Saya semakin sering mendengar, “Bagaimana kita mengukur ruang luar kita?” Perguruan tinggi ingin ruang luar mereka memberi siswa suara dan pilihan yang sama dengan yang disediakan ruang dalam ruangan.
Ada kemungkinan perguruan tinggi yang akan mengatakan bahwa mereka tidak memiliki masalah aksesibilitas untuk ditangani, karena mereka mematuhi Undang-Undang Penyandang Disabilitas Amerika. Apa tanggapan Anda?
Terus terang, saya ingin bertemu dengan institusi yang benar-benar memiliki semua asramanya yang dapat diakses sepenuhnya oleh ADA.
Tapi saya ingin menjelaskan bahwa ada dua lapisan desain yang dapat diakses. Lapisan pertama, pedoman ADA, adalah standar minimum yang harus dipenuhi oleh suatu ruang sehingga seseorang yang menggunakan kursi roda, dengan gangguan penglihatan atau disabilitas fisik dapat masuk ke ruang tersebut dan menggunakannya.

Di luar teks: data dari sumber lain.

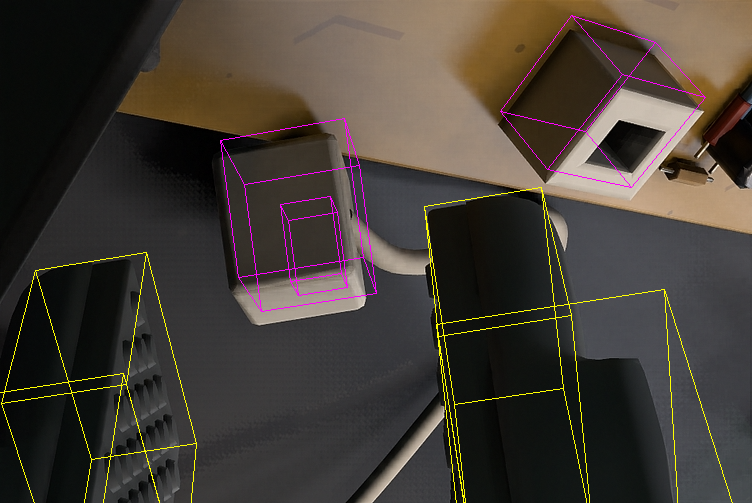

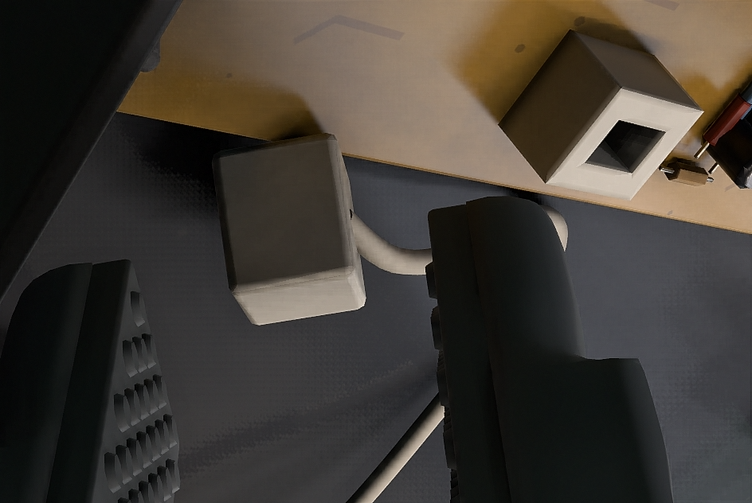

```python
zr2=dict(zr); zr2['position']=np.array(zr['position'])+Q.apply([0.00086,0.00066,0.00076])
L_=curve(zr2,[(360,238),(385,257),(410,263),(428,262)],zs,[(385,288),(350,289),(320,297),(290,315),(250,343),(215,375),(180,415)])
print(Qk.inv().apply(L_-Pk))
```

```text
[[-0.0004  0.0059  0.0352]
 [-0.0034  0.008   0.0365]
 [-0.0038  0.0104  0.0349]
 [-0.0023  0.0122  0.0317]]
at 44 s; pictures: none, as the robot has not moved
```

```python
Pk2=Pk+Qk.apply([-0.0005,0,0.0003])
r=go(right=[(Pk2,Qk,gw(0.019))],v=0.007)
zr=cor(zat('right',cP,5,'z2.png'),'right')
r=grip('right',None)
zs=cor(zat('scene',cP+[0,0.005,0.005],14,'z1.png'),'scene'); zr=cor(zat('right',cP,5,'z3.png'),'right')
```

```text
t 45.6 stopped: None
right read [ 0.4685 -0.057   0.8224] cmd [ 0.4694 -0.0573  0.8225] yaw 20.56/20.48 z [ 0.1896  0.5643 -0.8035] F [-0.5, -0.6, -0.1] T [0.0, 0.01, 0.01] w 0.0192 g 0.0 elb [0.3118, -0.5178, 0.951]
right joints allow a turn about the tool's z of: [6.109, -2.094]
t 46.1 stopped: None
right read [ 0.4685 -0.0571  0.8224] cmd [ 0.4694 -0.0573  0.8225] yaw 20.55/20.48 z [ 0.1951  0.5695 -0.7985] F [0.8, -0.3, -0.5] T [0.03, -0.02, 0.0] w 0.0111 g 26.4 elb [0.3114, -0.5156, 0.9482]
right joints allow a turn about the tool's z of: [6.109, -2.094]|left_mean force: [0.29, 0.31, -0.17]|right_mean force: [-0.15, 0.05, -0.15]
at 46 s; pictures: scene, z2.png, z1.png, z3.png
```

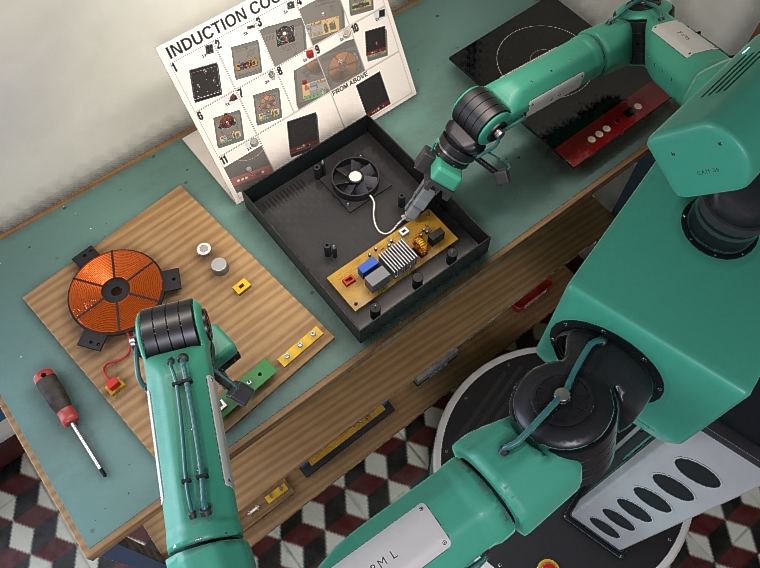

Lapisan kedua adalah Desain Universal. Artinya, pengalaman setiap orang akan serupa dan setara, tidak peduli apa pun perbedaan atau kecacatan mereka. Jadi bukan hanya memikirkan perbedaan fisik. Anda berpikir tentang latar belakang budaya orang, Anda berpikir tentang orang-orang yang memiliki berbagai jenis neurodivergensi. Ini pertimbangan yang jauh lebih luas daripada mencentang kotak.